Pero, a pesar de tener tantas cosas tan claras, la realidad es que me ha costado mucho posicionarme públicamente respecto a la huelga indefinida que está en marcha en la educación madrileña desde el 10 de septiembre gracias un grupo combativo de docentes y con la cobertura legal que les ha dado finalmente CNT-AIT. Y mi silencio que, no nos engañemos, a (casi) nadie importa, a mí me estaba haciendo daño.

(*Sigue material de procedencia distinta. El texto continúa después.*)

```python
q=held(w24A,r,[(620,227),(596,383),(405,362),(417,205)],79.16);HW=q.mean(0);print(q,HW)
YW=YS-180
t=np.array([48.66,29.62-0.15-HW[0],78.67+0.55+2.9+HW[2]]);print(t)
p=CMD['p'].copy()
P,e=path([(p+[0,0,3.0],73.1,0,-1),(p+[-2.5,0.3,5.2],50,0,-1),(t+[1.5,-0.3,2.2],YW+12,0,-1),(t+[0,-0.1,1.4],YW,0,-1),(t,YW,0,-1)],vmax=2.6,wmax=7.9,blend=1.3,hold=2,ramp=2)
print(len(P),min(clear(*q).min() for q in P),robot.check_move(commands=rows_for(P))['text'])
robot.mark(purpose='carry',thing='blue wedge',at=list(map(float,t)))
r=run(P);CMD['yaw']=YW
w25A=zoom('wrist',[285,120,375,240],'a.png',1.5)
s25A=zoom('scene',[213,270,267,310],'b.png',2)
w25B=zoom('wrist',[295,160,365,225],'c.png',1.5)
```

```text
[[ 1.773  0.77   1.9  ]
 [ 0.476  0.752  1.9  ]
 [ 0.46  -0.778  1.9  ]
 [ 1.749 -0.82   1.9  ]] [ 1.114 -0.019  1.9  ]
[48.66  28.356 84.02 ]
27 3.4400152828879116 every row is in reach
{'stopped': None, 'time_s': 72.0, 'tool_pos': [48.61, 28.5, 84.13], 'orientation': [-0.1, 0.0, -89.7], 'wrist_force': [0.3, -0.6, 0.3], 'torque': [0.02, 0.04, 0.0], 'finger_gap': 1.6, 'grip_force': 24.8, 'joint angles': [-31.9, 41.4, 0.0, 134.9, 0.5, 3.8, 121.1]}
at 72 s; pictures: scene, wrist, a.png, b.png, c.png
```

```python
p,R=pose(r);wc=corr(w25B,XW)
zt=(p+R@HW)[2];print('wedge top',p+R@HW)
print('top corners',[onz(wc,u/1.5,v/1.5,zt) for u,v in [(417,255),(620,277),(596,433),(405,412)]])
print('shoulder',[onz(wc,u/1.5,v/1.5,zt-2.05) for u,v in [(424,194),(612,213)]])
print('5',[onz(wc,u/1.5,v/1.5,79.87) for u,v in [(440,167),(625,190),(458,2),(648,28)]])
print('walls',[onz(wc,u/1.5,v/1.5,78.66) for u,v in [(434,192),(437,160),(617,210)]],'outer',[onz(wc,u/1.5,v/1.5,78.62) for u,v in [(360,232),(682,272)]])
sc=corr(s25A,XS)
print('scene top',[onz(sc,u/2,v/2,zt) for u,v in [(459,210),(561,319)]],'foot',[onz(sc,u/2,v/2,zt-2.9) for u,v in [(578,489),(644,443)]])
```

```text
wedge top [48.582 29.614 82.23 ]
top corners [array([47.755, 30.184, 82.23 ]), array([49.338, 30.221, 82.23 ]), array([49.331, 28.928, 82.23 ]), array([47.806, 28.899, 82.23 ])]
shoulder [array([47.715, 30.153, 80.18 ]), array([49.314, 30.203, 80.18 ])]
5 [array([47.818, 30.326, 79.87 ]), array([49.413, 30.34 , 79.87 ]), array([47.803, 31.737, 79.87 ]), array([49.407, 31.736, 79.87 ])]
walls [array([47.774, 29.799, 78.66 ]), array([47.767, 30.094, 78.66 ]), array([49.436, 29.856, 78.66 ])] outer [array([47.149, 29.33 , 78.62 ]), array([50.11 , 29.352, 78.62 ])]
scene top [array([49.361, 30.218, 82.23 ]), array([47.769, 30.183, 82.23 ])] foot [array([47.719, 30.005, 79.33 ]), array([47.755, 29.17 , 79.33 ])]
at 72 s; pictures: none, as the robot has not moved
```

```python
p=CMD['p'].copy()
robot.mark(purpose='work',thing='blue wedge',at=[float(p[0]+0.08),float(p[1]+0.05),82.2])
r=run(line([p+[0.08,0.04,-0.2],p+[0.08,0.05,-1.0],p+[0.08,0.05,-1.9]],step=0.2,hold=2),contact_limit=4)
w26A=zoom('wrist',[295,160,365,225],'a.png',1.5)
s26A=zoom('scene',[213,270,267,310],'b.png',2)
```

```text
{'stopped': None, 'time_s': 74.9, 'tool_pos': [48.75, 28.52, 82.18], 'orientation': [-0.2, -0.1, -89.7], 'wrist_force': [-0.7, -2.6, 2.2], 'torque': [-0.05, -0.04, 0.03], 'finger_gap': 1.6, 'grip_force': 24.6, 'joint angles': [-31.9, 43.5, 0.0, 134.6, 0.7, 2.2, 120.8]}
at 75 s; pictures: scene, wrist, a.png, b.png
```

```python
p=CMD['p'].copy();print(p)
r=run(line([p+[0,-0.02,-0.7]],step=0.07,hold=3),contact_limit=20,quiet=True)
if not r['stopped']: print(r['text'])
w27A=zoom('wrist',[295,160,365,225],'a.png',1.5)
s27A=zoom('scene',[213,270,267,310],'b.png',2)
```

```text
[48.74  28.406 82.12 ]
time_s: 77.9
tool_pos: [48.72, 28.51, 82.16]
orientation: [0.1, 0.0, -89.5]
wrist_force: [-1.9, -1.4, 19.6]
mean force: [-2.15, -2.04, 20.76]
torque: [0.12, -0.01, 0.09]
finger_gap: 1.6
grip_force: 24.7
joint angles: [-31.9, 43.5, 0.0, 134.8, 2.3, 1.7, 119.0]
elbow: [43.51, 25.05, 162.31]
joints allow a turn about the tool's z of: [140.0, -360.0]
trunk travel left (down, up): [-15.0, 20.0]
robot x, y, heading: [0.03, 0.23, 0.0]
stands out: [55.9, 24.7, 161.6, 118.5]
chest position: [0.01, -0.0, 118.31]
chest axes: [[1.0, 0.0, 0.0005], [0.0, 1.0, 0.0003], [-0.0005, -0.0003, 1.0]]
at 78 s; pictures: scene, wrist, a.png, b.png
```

Desde que empecé a trabajar como profesor de la Enseñanza Pública madrileña en 2006 he hecho todas las huelgas educativas convocadas salvo una, la de 2010, cuando nos bajaron el sueldo a todos los funcionarios españoles. No es irrelevante que no hiciera aquella huelga. Sí, también hice aquellas huelgas que solo convocaba CGT (incluso la indefinida aquella que, a día de hoy, con lo que uno lee en las redes sociales, me sorprende que fracasara cuando tantos afirman haberla hecho. Esos "tantos" que la hicieron imagino que son los hijos de aquellos "tantos" que corrieron delante de los grises).
Es importante, en este momento, aclarar algo que, para mí, es trascendente y sigo pensando casi 15 años después: los docentes funcionarios tenemos una doble responsabilidad cuando convocamos huelgas: entrelazar nuestras (legítimas) luchas laborales con el beneficio concreto y la defensa cerrada de una Enseñanza Pública digna y de calidad para nuestros alumnos. Esas son las huelgas y movilizaciones que para mí siempre han merecido la pena. Y de ahí el lema que siempre he defendido: las huelgas en defensa de la Enseñanza Pública se secundan siempre.
Ya sufrí la incomprensión de algunos a finales de abril cuando no vi razón en no regresar a las aulas en ciertos niveles educativos (4º ESO y 2º Bach.) para darle un final adecuado al curso aprovechando que la situación de la pandemia en España había mejorado notablemente. Nuestro miedo como profesores, el miedo de los padres y el miedo de la Administración tras lo sucedido en los meses anteriores se impusieron y no volvimos a las aulas. El fraude de la teledocencia se impuso. Poco que criticar. Se puede entender. Llegaba el verano. Hubo una desconexión general. Poco a poco, desde mediados de julio, cuando los datos de contagios en España crecían fundamentalmente debido a Aragón y Cataluña, empezó a mostrarse la realidad de la gestión absolutamente desastrosa de uno de los gobiernos más inoperantes y estúpidos que he conocido (el que dirige Ayuso en Madrid). Los contagios crecían en Madrid, y, a medida que avanzaba agosto, los profesores empezaron a darse cuenta de que, ahora sí, como le iba a pasar a tantos otros currantes, iban a volver a trabajar "presencialmente". Y el miedo a volver a las aulas comenzó a propagarse entre nosotros, un miedo cerval, exagerado (o no), tan comprensible emocionalmente para un hipocondríaco como yo como inaceptable desde cualquier punto de vista ideológicamente racional si como docente te consideras un trabajador más. Vivimos en sociedad, la gestión del riesgo debe ser colectiva, liderada por nuestro gobernantes, y victimizarse públicamente en una situación como la que vivimos ("vamos a al matadero en septiembre", "ya verás cuando muramos uno de nosotros") no debería ser alternativa intelectual para nadie sin detenerse un instante a mirar alrededor para analizar, desapasionadamente, qué pasaría si todos los demás trabajadores, los padres de nuestros alumnos, optasen (o pudiesen optar, no son funcionarios) por esa misma actitud.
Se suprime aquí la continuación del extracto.